Pra variar, perdemos hora. A gente ainda tá completamente fora de fuso. Confiando em nosso relógio biológico, não pedimos para que nos despertassem, e o resultado foi um quase desastre. Acordamos dez e meia, meia hora antes de encerrarem o café da manhã (que já estava pago, diga-se de passagem, e que custa uma fortuninha, diga-se também). A gente se arrumou do jeito que deu e, quinze para as onze, estávamos no restaurante do Hotel. Ainda bem que o desayuno vai até as onze. Deu pra comer rapidinho, e comer rápido nunca presta. O Celo ficou com dor de estômago, e tivemos de dar um tempinho pra sair, até as coisas normalizarem.
Uma da tarde e deixamos o hotel em direção ao centro. Tomamos o metrô na estação Barajas e, cerca de meia hora depois, apeamos (nossa, apear é muito Dois Correguense) na estação Puerta del Sol, no centrão da capital madrilenha. Já de cara, a bela cena do largo defronte à Câmara Presidencial. Primeiras impressões da Juzinha: "Madrid é uma São Paulo limpa, bonita e sem gente feia". Descrição perfeita. Ou seja, é uma São Paulo sem São Paulo. Deu pra entender?
Bom, vamos em frente. Caminhamos até a Ópera, e de lá para nossa primeira parada oficial, o Palácio Real. Não sem antes, porém, tomarmos o nosso primeiro tombo em solo Europeu. Fomos abordados por duas jovens que pediam que assinássemos uma lista. Era um lance para construção de algum barato em prol de surdos mudos. Assinamos. E só aí vimos que, junto com a assinatura, tinha uma doaçãozinha. Cagada. Bom, dez eurinhos foram pro buraco. Não adianta, a gente sempre tem que tomar um tombinho pra ficar esperto por aqui. A Ju ralhou com o Celo, que foi o verdadeiro burro da história. Mas como qualquer desgraça é bobagem, seguimos em direção ao dito Palácio.
Pra quem ainda não veio, vale a visita. Lindo demais, imponente, arquitetura de babar. E então a primeira boa surpresa: SULAMERICANOS NÃO PAGAM MAIS PARA ENTRAR! Todos os outros são obrigados a arcar com oito Euros de ingresso, mas a gente tem apenas que mostrar o passaporte e passar batido. Sei lá, acho que eles têm dó da gente. Que bom.
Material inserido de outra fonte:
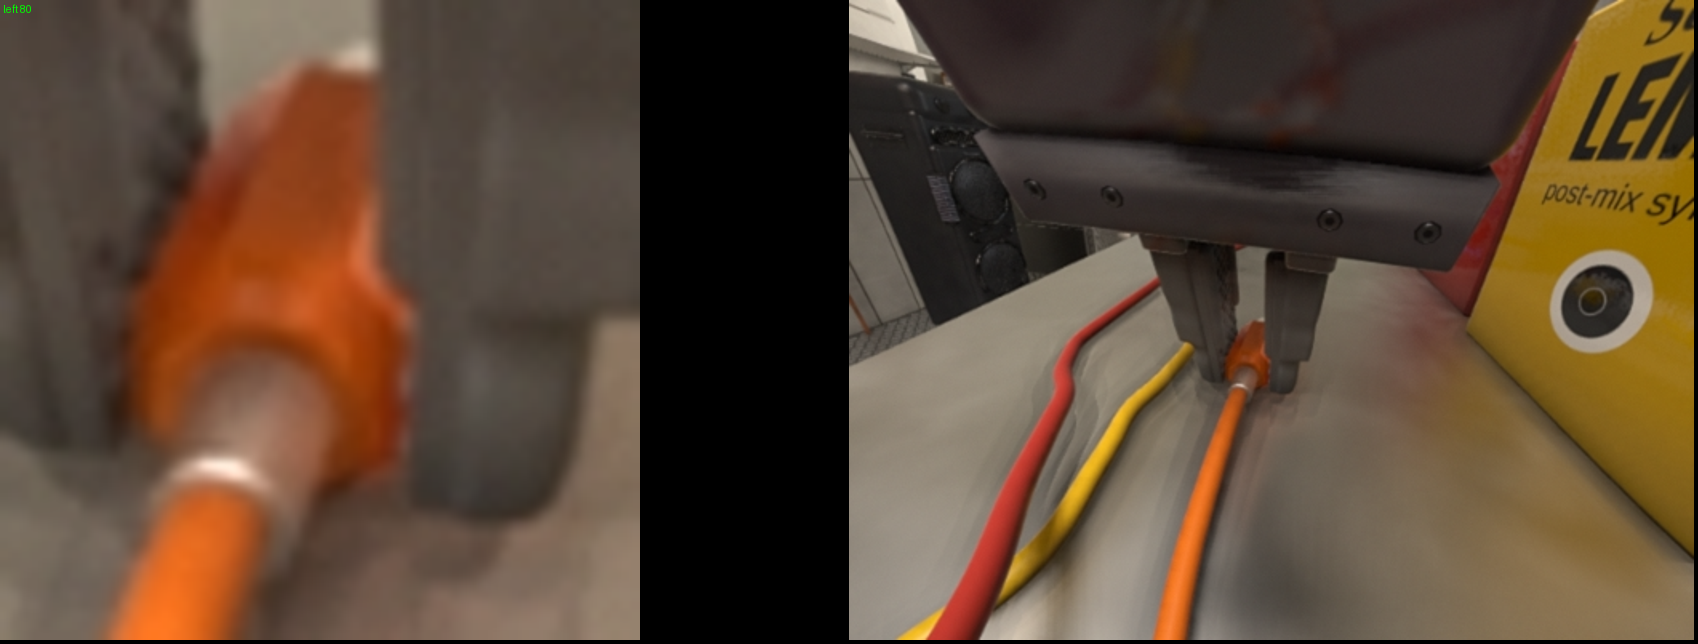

Entramos no Vasco (troca, troca: entramos no 0800) e fizemos o belo passeio que começa na sala da armada espanhola, cheia de armamentos e armaduras antigas, e termina nos cômodos do palácio em si, decorados em ouro e com uma opulência de assustar. Lustres gigantescos em cristal, Vasos monstruosos, a sala do trono, uma mesa de jantar com uns cinquenta metros ou mais, tapeçaria digna de Reis. Muito massa, e de graça. Na saída, uma cena curiosa: o soldado da Guarda Real, vendo o Celo de jaqueta de couro, óculos escuros e mochila, certamente o teve por terrorista. Abordou no sopetão, meio bravo, querendo saber de onde a gente era. Quando ouviu "Brasil", se abriu igual mala véia, e até deu um sorriso. Fosse o Galli e tava preso até agora.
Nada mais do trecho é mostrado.